No es la primera vez que amenazas a la agricultura estadounidense surgen desde más allá de nuestras fronteras. Cuando defendí legislación para proteger los empleos estadounidenses frente a subsidios injustos de otros países, el principio fue claro: los gobiernos extranjeros no deberían poder sesgar la competencia, socavar a los productores estadounidenses o dictar condiciones a los trabajadores estadounidenses. La CSDDD es el mismo lobo con piel de cordero. En lugar de países como China que manipulan sus mercados para inundar el nuestro con bienes artificialmente baratos, los reguladores europeos están imponiendo reglas de cumplimiento que cruzan el Atlántico y llegan a las granjas estadounidenses. El principio es prácticamente idéntico, y el resultado igual de preocupante.
Un informe reciente cuantifica lo que esto significa en la práctica: más de 300,000 entidades agrícolas estadounidenses, responsables de más de 600 mil millones de dólares en ingresos, están en riesgo por la CSDDD. Y los costos iniciales de cumplimiento medibles para todas las empresas estadounidenses: 1 billón de dólares.

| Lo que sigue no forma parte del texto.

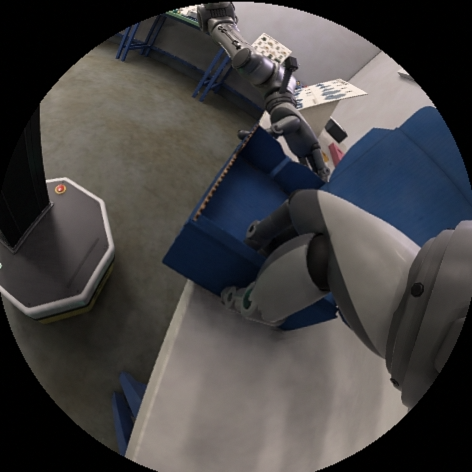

La amenaza de la CSDDD no es teórica ni abstracta; estos impactos regulatorios se sentirían en cada eslabón de la cadena de suministro agrícola. Aprietan los márgenes y aceleran la consolidación de las redes de proveedores hacia operaciones grandes, excluyendo sistemáticamente a las granjas pequeñas y medianas que siempre han sido la columna vertebral de la agricultura estadounidense. Y cuando la producción de alimentos se encarece, los consumidores pagan más en la tienda y los agricultores ganan menos en el campo.
Lo que convierte a la CSDDD en una barrera comercial por nombre pero no por etiqueta es que no se presenta como un arancel ni como una cuota. Llega en cambio como una red compleja de requisitos de cumplimiento que debilitan la competitividad de la agricultura estadounidense sin que se cobre ni un solo arancel. Para un sector que depende de mantener abiertos sus mercados de exportación más importantes, estos costos ocultos pueden causar daños significativos.

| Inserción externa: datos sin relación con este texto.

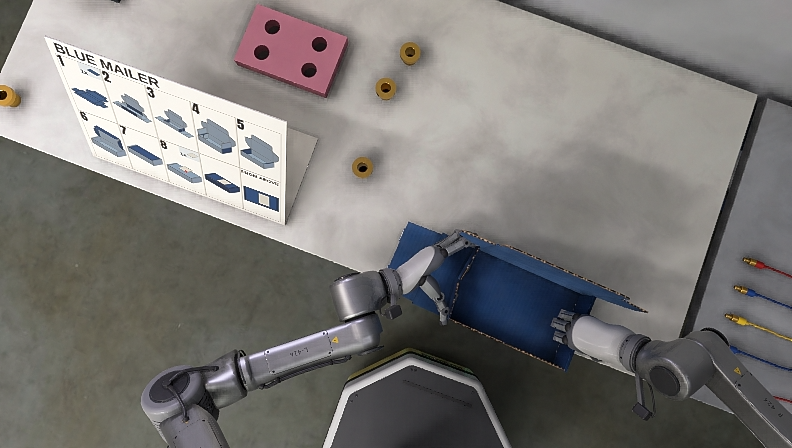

La UE debería reconocer que imponer arquitecturas de cumplimiento de esta escala y complejidad a las cadenas de suministro extranjeras socava la cooperación que dice valorar. Si Europa quiere socios agrícolas estadounidenses, debería trabajar con ellos para encontrar un terreno común en lugar de imponer mandatos unilateralmente. Al empujar requisitos tan arduos, los reguladores de la UE están insinuando la ausencia de regulación existente; ignorando de hecho que Estados Unidos ya cuenta con un marco regulatorio sólido, arraigado en la ley y que equilibra la regulación con oportunidades de crecimiento.
Ahora corresponde a tanto demócratas como republicanos en el Congreso proteger a las comunidades agrícolas de Estados Unidos y nuestra economía en general, dejando claro a sus homólogos europeos que regulaciones de este alcance extraterritorial son incompatibles con una relación comercial justa y funcional. Los agricultores estadounidenses quieren cuidar sus tierras y alimentar a sus comunidades. No deberían preocuparse por navegar un régimen de cumplimiento complejo supervisado por reguladores extranjeros a los que no pueden responsabilizar.
Los productores agrícolas de Estados Unidos son de las personas más resilientes de este país. Pero la resiliencia tiene límites. Es hora de proteger la agricultura estadounidense de la CSDDD ahora, antes de que esos límites se pongan a prueba aún más.
Max Baucus se desempeñó previamente como senador de EE. UU. por Montana (1978–2014) y como embajador de EE. UU. en China (2014–17).